The programs stored in the program ROM 217a of the memory 217 may include video data and/or audio data. The audio data stored on the cartridge 217 may be encoded by an encoding method such as ADPCM encoding prior to being stored on the memory 217. The audio data may be mixed with the compensation signal, as described above, to eliminate and/or reduce audio errors produced during ADPCM decoding, where the predictor value and/or step index value is reset for each block of audio data.

As illustrated in FIG. 11, the portable electronic device of FIG. 10 may also include a buffer 300 for temporarily storing blocks of the ADPCM encoded mixed audio data prior to being decoded by ADPCM codec 302. The portable electronic device 200 may be configured to reset the predictor and/or step index values used in ADPCM decoding each time it re-initializes its memory pointer to begin playing at the beginning of the buffer. After ADPCM decoding, the decoded data may be directed to DAC (digital-to-analog converter) 304, which may convert the decoded data to an analog signal and amplify it, prior to the signal being directed to loudspeaker 306 (corresponding to loudspeaker 215 of FIG. 10). The ADPCM codec 302 and the DAC 304 may be embodied in software and/or in hardware.

Thus, the audio data stored on the memory 217 may be adjusted by being mixed with a compensation signal as described above, since the portable electronic device 200 is configured to re-initialize or reset the predictor values utilized by the ADPCM decoding when it loops back in its buffer. In this way, the audible errors in the decoded audio signal that would otherwise occur due to re-initializing of the predictor values are eliminated and/or reduced.

A system that may be used to encode and/or decode data according to exemplary embodiments may not include all of the elements illustrated in FIGS. 10 and 11. The system may be embodied within an electronic device. For example, the electronic device may be a desktop computer, a laptop computer, a handheld computer, a handheld communication device, a cell phone, a personal digital assistant (pda), another type of computing device, a gaming device, or the like. The system may include a memory, a processor, input/output (I/O) devices, a display and a bus similar to the FIG. 10 embodiment. The bus may permit communication and transfer of signals among the components of the system.

The processor may include at least one conventional processor or microprocessor that executes instructions. The processor may be a general purpose processor or a special purpose integrated circuit, such as an ASIC, and may include more than one processor section. The processor may be specifically designed for the encoding and/or decoding of data, e.g., ADPCM encoding and/or ADPCM decoding of data. Additionally, the system may include a plurality of processors.

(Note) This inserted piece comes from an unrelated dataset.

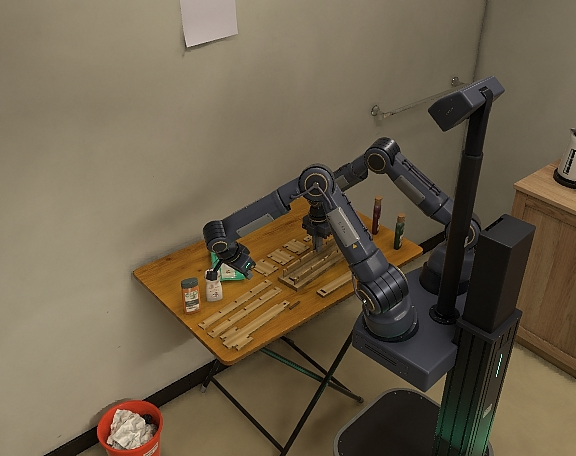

The memory may be a random access memory (RAM) or another type of dynamic storage device that stores information and instructions for execution by the processor. The memory may also include a read-only memory (ROM) which may include a conventional ROM device or another type of non-volatile storage device that stores information and instructions for the processor. The memory may be any memory device (e.g., semiconductor memory) that stores data for use by the system, and may comprise a non-transitory computer readable medium having encoded therein instructions for encoding of data. The memory may also store signals to be encoded, such as audio signals.

The input/output devices (I/O devices) may include one or more conventional input mechanisms that permit a user to input information to the system, such as a microphone, touchpad, touch screen, keypad, keyboard, mouse, pen, stylus, voice recognition device, buttons, etc., and output mechanisms such as one or more conventional mechanisms that output information to the user, including a display, one or more speakers, a storage medium (or storage media), such as a semiconductor memory device, a magnetic, optical or magneto-optical device, disk drive, a printer device, etc., and/or interfaces for the above. The display may typically be an LCD or CRT display as used on many conventional computing devices, or any other type of display.

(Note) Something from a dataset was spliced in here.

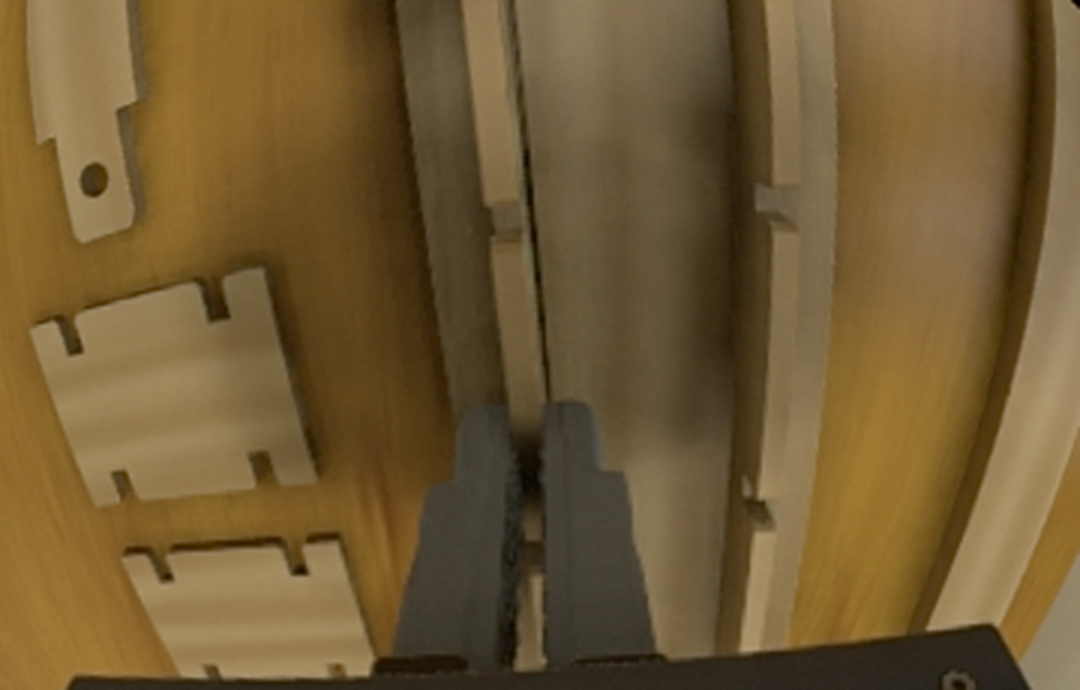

The system may perform functions in response to processor by executing sequences of instructions or instruction sets contained in a computer-readable medium, such as, for example, the memory. Such instructions may be read into the memory from another a storage device, or from a separate device via a communication interface, or may be downloaded from an external source such as the Internet. The system may be a stand-alone system, such as a personal computer, or may be connected to a network such as an intranet, the Internet, or the like.

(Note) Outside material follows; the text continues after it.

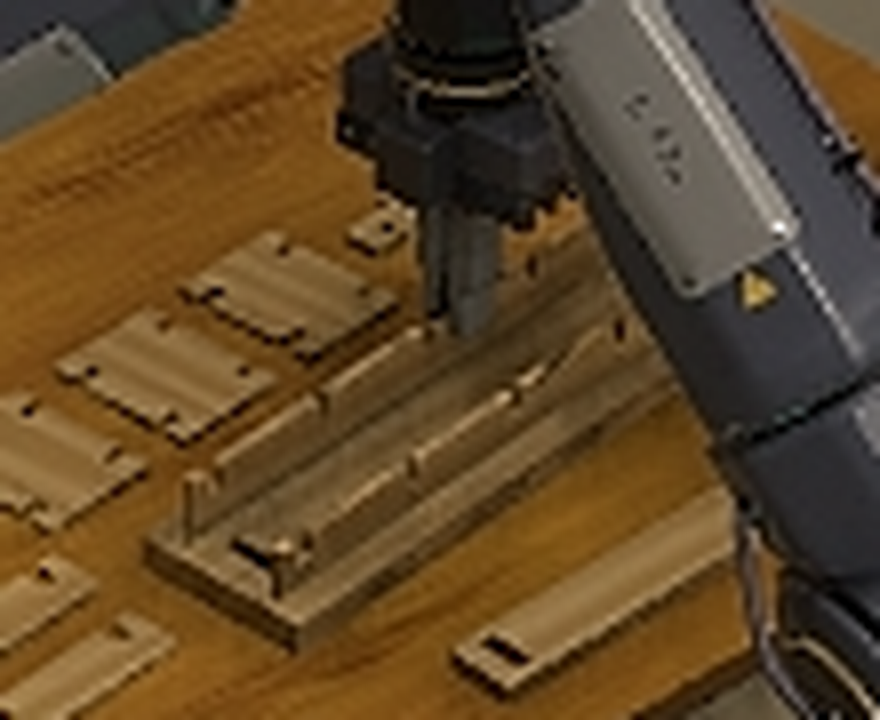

The memory may store instructions that may be executed by the processor to perform various functions. For example, the memory may store instructions to allow the system to perform various functions, such as encoding and/or decoding of data.

The exemplary embodiments may thus be provided on portable or non-portable electronic devices, such as computer systems, and/or the like including, for example, cell phones, pda or pad devices, portable gaming devices, personal computers, websites, interactive video, or any other electronic devices that utilize encoded data, such as ADPCM encoded data, where the decoding occurs with the state values reset for each block of data to be decoded.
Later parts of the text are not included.